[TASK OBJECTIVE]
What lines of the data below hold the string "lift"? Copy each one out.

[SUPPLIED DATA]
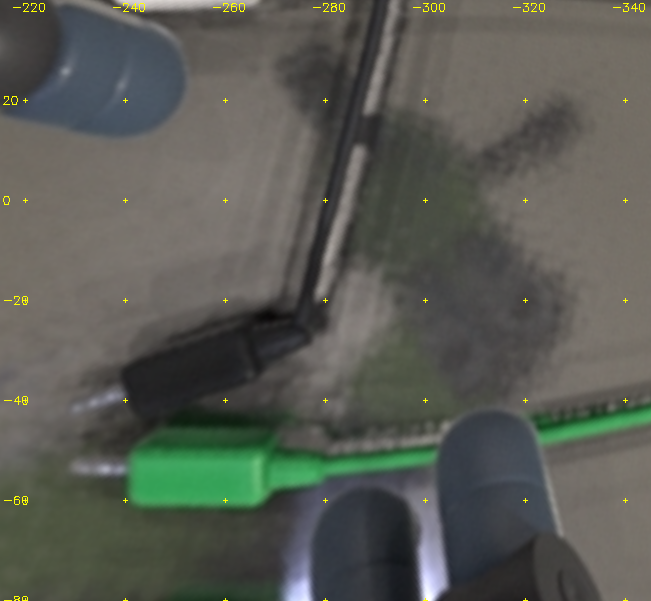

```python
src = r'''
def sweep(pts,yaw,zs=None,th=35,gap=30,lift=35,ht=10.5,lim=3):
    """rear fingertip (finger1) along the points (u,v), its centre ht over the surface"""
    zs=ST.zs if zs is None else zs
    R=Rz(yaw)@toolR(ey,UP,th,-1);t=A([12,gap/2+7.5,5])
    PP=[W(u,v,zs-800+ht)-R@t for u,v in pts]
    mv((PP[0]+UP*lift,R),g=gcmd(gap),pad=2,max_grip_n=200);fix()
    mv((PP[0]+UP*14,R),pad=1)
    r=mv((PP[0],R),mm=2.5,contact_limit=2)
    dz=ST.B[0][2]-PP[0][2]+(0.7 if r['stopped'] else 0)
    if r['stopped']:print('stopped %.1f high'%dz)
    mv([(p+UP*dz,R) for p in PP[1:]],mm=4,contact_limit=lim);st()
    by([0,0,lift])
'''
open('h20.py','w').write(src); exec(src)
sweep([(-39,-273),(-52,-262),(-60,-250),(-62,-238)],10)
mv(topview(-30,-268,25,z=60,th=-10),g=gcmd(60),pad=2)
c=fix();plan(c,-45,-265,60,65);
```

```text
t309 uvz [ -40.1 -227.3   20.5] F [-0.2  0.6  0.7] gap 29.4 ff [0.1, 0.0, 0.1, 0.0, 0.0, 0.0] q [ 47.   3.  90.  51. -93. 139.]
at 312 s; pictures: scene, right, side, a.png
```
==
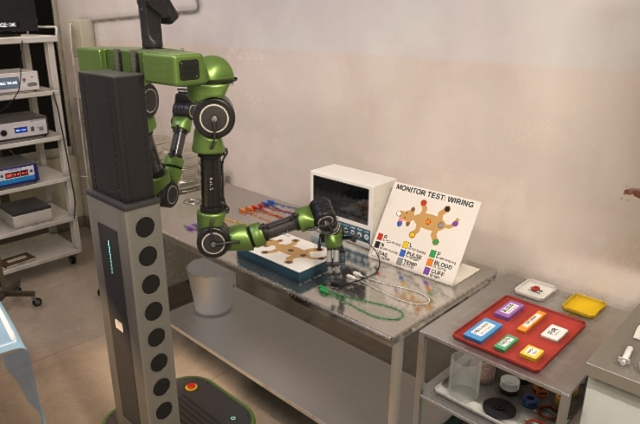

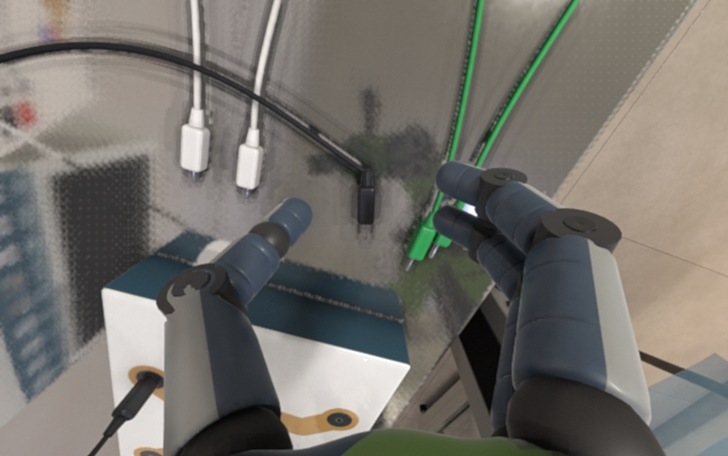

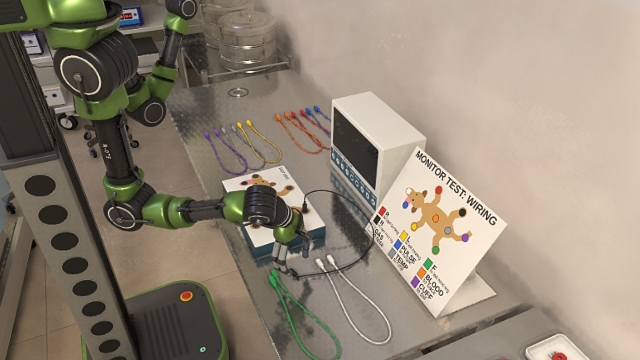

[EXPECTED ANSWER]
def sweep(pts,yaw,zs=None,th=35,gap=30,lift=35,ht=10.5,lim=3):
    mv((PP[0]+UP*lift,R),g=gcmd(gap),pad=2,max_grip_n=200);fix()
    by([0,0,lift])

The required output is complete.